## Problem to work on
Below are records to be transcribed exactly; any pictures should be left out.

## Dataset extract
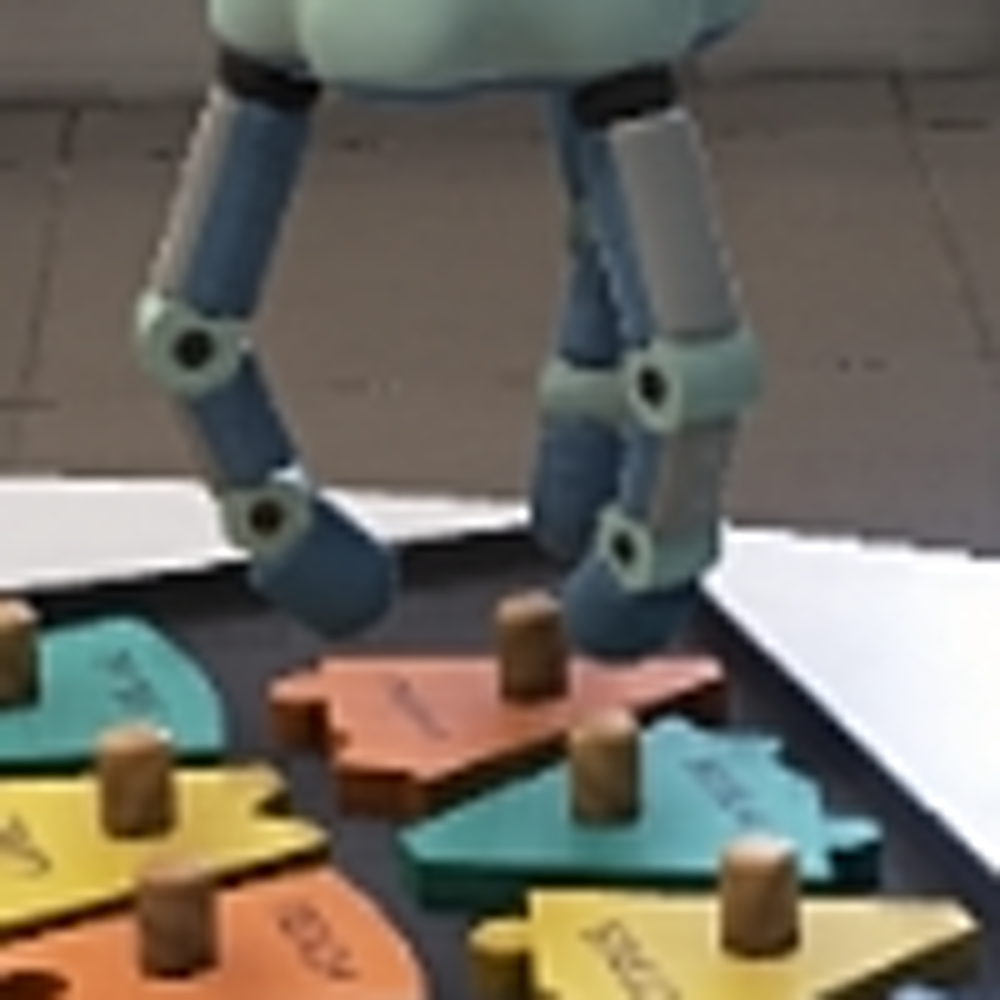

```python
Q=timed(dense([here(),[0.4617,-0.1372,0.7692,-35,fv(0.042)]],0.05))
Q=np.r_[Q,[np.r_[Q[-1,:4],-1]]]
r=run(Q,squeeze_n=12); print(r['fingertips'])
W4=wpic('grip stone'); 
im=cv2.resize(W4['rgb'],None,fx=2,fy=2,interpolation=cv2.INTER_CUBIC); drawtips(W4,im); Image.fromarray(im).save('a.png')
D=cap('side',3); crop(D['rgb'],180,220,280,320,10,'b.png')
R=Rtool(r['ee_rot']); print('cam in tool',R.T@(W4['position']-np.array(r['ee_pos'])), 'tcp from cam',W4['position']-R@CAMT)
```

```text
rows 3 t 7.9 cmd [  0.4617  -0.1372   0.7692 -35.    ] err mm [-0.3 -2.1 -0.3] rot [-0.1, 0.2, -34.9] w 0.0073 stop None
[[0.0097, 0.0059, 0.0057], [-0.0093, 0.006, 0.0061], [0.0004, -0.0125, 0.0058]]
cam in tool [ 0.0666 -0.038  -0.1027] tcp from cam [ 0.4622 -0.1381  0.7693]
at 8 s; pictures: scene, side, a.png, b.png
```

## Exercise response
```python
Q=timed(dense([here(),[0.4617,-0.1372,0.7692,-35,fv(0.042)]],0.05))
Q=np.r_[Q,[np.r_[Q[-1,:4],-1]]]
r=run(Q,squeeze_n=12); print(r['fingertips'])
W4=wpic('grip stone'); 
im=cv2.resize(W4['rgb'],None,fx=2,fy=2,interpolation=cv2.INTER_CUBIC); drawtips(W4,im); Image.fromarray(im).save('a.png')
D=cap('side',3); crop(D['rgb'],180,220,280,320,10,'b.png')
R=Rtool(r['ee_rot']); print('cam in tool',R.T@(W4['position']-np.array(r['ee_pos'])), 'tcp from cam',W4['position']-R@CAMT)
```

```text
rows 3 t 7.9 cmd [  0.4617  -0.1372   0.7692 -35.    ] err mm [-0.3 -2.1 -0.3] rot [-0.1, 0.2, -34.9] w 0.0073 stop None
[[0.0097, 0.0059, 0.0057], [-0.0093, 0.006, 0.0061], [0.0004, -0.0125, 0.0058]]
cam in tool [ 0.0666 -0.038  -0.1027] tcp from cam [ 0.4622 -0.1381  0.7693]
at 8 s; pictures: scene, side, a.png, b.png
```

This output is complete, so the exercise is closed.